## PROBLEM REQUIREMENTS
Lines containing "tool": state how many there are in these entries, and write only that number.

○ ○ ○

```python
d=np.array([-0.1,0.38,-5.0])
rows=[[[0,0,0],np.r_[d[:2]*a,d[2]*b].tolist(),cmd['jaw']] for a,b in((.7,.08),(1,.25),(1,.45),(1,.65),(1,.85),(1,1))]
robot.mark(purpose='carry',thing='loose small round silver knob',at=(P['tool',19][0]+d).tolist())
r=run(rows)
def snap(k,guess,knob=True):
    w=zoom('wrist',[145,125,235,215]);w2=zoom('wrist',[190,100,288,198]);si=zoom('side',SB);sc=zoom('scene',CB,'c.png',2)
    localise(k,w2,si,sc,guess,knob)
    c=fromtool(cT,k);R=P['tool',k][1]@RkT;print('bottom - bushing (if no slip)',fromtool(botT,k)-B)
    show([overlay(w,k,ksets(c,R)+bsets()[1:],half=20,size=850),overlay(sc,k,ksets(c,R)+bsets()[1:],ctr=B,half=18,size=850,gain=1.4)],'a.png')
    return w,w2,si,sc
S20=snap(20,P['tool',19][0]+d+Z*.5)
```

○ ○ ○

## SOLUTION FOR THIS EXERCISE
3